Quererte significa conocerte, aceptarte y superarte, que decía San Agustín. El autoconocimiento te pide estar en paz con la persona que sale en el espejo cuando te pones delante por las mañanas, asumir sus carencias y defectos, pero también saber reconocer sus virtudes. No tiene nada que ver con el narcisismo, con la soberbia o con el egotismo. Sólo a partir de ese conocimiento interno y de un equilibrio personal podremos interactuar en sociedad con el mismo nivel de balance, estableciendo relaciones e interactuando en busca del bien común. Es imposible repartir más amor del que tienes en tu propia hucha. Así que primero hay que empezar por uno mismo.

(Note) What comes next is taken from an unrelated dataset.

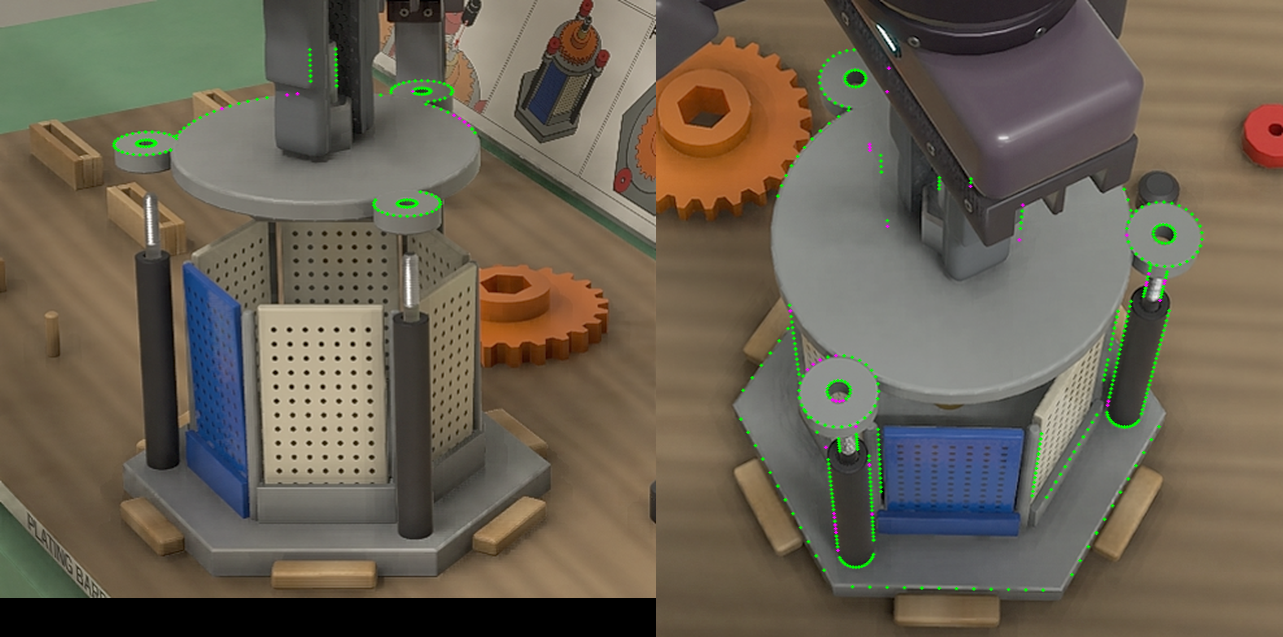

“Pero eso es egoísta, ¿no?”, me preguntó una chica francesa, porque seguramente ese es el cuento que nos han enseñado en nuestra Europa grecolatina y judeocristiana, la que nos enseñó que “el egoísmo perjudica a la obra del señor” (Filipenses, 2:21), vinculando el concepto al pecado. Hasta la RAE sigue diciendo hoy que el egoísmo es el “inmoderado y excesivo amor a sí mismo, que hace atender desmedidamente al propio interés sin cuidarse del de los demás”. Puede que sea una cuestión cultural, porque si en Estados Unidos dices que no eres egoísta y ambicioso te quitan la Green card de un plumazo. Es quizás una cuestión semántica y de perspectiva, pero todo empieza en uno mismo.

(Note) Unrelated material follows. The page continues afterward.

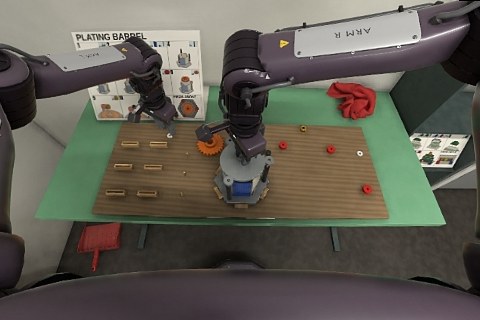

Gnothi seauton, y a partir de ahí hablamos. No busques respuestas fuera, porque probablemente las tienes escondidas más cerca de lo que crees, donde nunca te atreviste a buscar. Lástima que hace 30 años no atendiera lo suficiente al Padre Gonzalo.
Sobre este blog
Estudié para profesor de inglés pero nunca pisé un aula, porque lo que siempre me gustó fue escribir y contar historias. Lo hice durante 15 años en El Día de Córdoba, cumpliendo sueños y disfrutando como un enano hasta que se rompió el amor con el periodismo y comenzó mi idilio con el coaching y la Inteligencia Emocional. Con 38 años y dos gemelas recién nacidas salté al vacío, lo dejé todo y me zambullí de lleno en eso que Zygmunt Bauman llamó el mar de la incertidumbre. Desde entonces, la falta de certezas tiene un plato vacío en mi mesa para recordarme que vivimos en tiempos líquidos e inestables. Quizás por eso detesto a los vendehúmos, reniego de la visión simplista, facilona y flower power de la gestión emocional y huyo de los gurús de cuarto de hora. A los 43 me he vuelto emprendedor y comando el área de proyectos internacionales de INDEPCIE, mi nueva criatura de padre tardío. Me gusta viajar, comer, Queen, el baloncesto y el Real Madrid, y no tiene por qué ser en ese orden.